Presentation on theme: "1 Carleton RtI training session April 30, 2013 Diane Torbenson RtI Greenvale Park Elementary School"— Presentation transcript:
1 Carleton RtI training session April 30, 2013 Diane Torbenson RtI Coach @ Greenvale Park Elementary School email@example.com
2 RtI stands for RESPONSE to INTERVENTION RtI is a process for helping students become successful. The process focuses on how a specific student responds to the specific intervention. RtI includes these steps: Identify a struggling student Implement an intervention to solve the problem Check to see if it worked (by monitoring data) I basically am a coach for the teachers.
3 THANK YOU Tutors are a vital part of our schools. This opportunity is important work. We love having volunteers/tutors come into the schools to work with children. We depend upon you! YOU MAKE A DIFFFERENCE!
5 1. Build Relationships: Get to know the child. Introduce yourself. Ask the child their name and possibly their interests, yet don’t probe for personal information. Listen and let the child know you care about them. Be friendly – yet firm You have a task to do in a certain amount of time. Be sure to use this time wisely and keep the child on task. It is ok to say NO and set boundaries for behavior. Encourage the child to WORK HARD, SHOW RESPECT, and help others to BELONG.
6 2. Be Positive and give specific praise: Praise goes a long way in helping a child succeed. When a child makes a mistake, try avoiding telling them they are wrong. Instead, try asking them to look again and see if there is another solution. You could also say, “Let’s try this again.” or “Can I help you?” Effective praise is specific, not general. It is better to say, “Good work, you answered 4 out of 5 questions correctly today.” Instead of just saying “Good Job.” Another example is to say, “Do you know what really smart thing you did today?” Then tell the child what you noticed them doing well. One more example is to find “½ rights”. In a math problem this could be they started the problem correctly or they did all of their subtraction right. This makes the child less defensive if you redirect them.
8 3. Show Interest: Show interest in the child. Look directly at the child when speaking to them. Keep the child focused and on task. Sit next to the child. Explain plan for the session. Be clear when giving directions.
9 4. Be Patient: Show empathy. The child may need directions repeated or paraphrased. They often need multiple opportunities before understanding the skill. Allow the child time to think and speak. It is ok to make mistakes. Tutors often work with children who are below grade level or behind on their work. Expect slow progress!
10 5. Establish Routine: Tell the child the plan for the session and follow this plan.

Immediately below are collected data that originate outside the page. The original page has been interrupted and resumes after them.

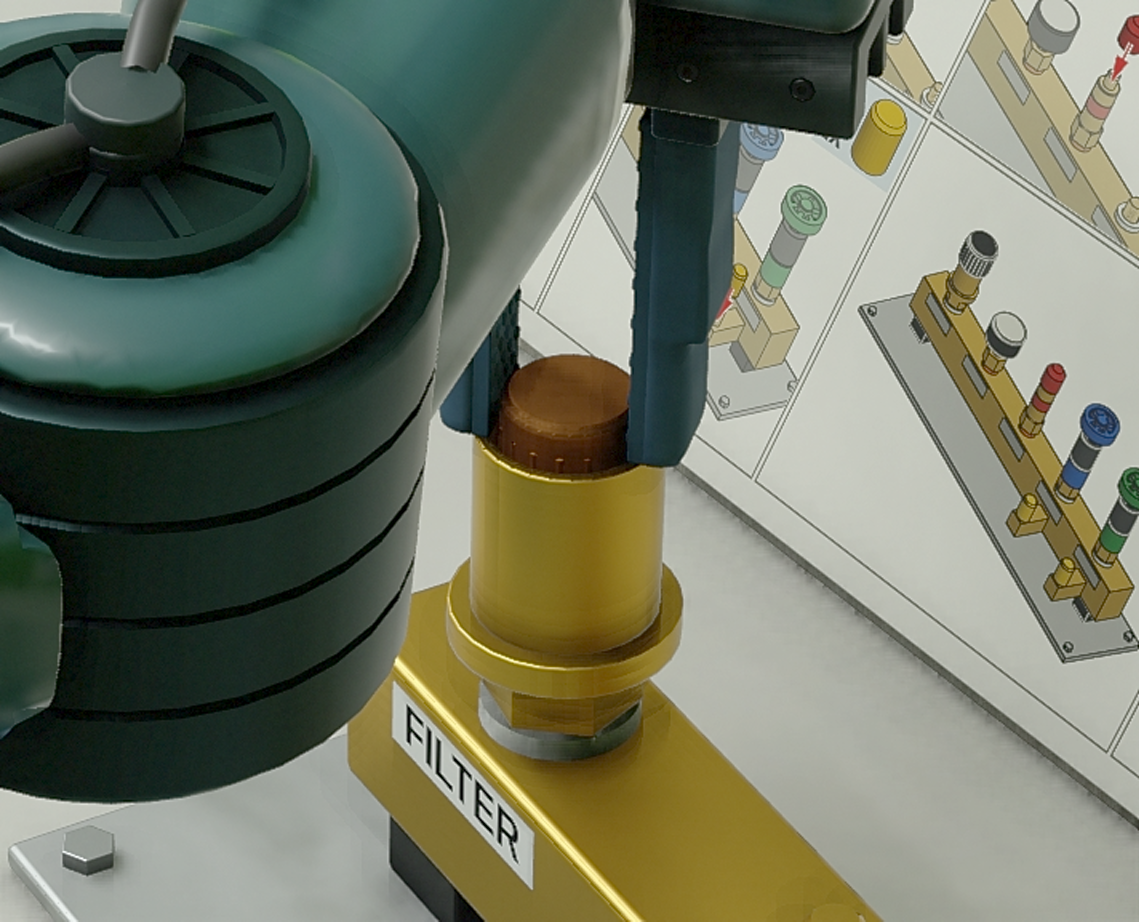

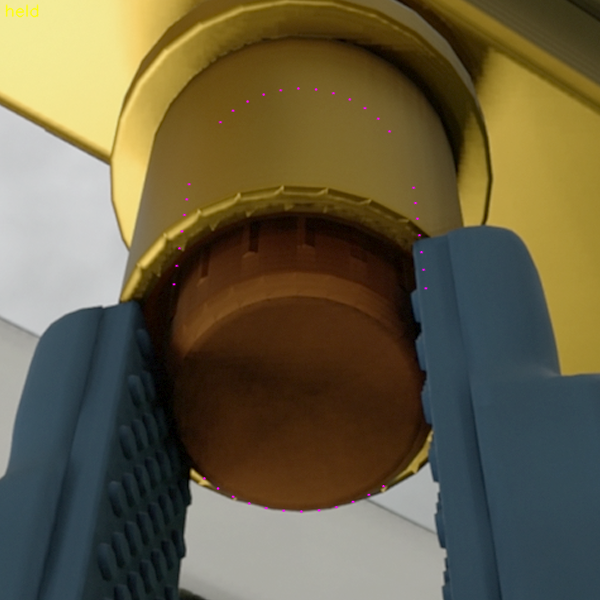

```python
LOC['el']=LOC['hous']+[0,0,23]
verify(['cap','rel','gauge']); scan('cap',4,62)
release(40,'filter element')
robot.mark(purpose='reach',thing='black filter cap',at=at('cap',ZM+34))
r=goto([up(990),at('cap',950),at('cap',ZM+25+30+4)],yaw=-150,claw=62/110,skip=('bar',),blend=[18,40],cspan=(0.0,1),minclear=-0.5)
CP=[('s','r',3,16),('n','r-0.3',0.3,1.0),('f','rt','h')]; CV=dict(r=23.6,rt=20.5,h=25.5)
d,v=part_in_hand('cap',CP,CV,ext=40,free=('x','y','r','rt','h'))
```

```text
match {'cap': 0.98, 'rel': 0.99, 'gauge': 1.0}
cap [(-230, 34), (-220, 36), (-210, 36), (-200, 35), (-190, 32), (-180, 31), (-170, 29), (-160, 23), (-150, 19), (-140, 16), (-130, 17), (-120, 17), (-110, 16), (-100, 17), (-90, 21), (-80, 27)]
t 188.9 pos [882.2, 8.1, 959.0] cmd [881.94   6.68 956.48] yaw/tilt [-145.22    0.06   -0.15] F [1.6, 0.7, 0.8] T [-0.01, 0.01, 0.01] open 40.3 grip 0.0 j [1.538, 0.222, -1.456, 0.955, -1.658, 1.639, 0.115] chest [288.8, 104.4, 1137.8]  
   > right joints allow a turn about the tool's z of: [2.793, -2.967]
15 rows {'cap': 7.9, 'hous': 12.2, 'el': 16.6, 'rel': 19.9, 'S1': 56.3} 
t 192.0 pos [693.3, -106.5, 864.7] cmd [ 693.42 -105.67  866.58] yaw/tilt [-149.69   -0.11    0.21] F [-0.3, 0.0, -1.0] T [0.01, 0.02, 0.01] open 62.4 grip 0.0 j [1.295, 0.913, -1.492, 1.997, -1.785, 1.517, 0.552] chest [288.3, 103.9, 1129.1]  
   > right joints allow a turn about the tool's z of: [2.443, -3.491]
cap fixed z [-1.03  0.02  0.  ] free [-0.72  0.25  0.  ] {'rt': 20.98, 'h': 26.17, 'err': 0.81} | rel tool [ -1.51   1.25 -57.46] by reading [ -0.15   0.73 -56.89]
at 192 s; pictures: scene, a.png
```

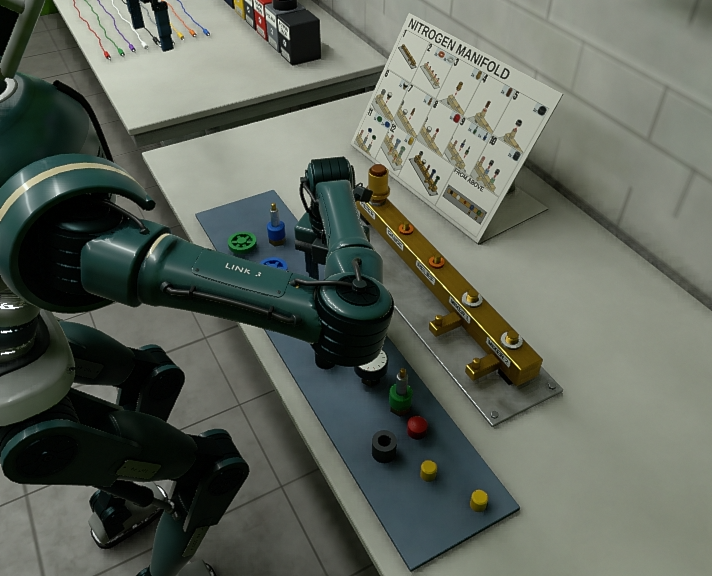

Ex. First we will read this story, and then you will retell it to me in order. I will help you determine the main idea and 3 details. If you do more than one task with children during each session, it is best to have a set order. (Keep order each session.) Children like consistency and routine. If you have a set time for the session, it may be wise to show a timer. Children may be ok with working on a challenging task for 10 minutes. They often like knowing how much time is left.
11 6. Avoid Behavior Problems: Use terms “Work, Respect and Belong” with children. Ex. You are doing careful work on your cursive. Ex. Please be respectful in the library. Use terms “Expected and Unexpected” to explain behaviors. Ex. It is expected that you would work on this story. Ex. It is unexpected that you talk back to me. DO NOT ALLOW inappropriate or disrespectful behavior. If you allow it one time, children learn that they can do this every time you come. Be clear about what you expect. If a child behaves inappropriately, say in a kind way, “No, you cannot do this here. It doesn’t help you learn.” Tell the teacher about behavior problems. If behavior is disrespectful during the session, end session early and return the child to the room. Ask teacher for suggestions. Avoid getting into a power struggle with the child about his/her behavior. If you feel that the behavior is not ok, you are probably right. Stopping this behavior early is best.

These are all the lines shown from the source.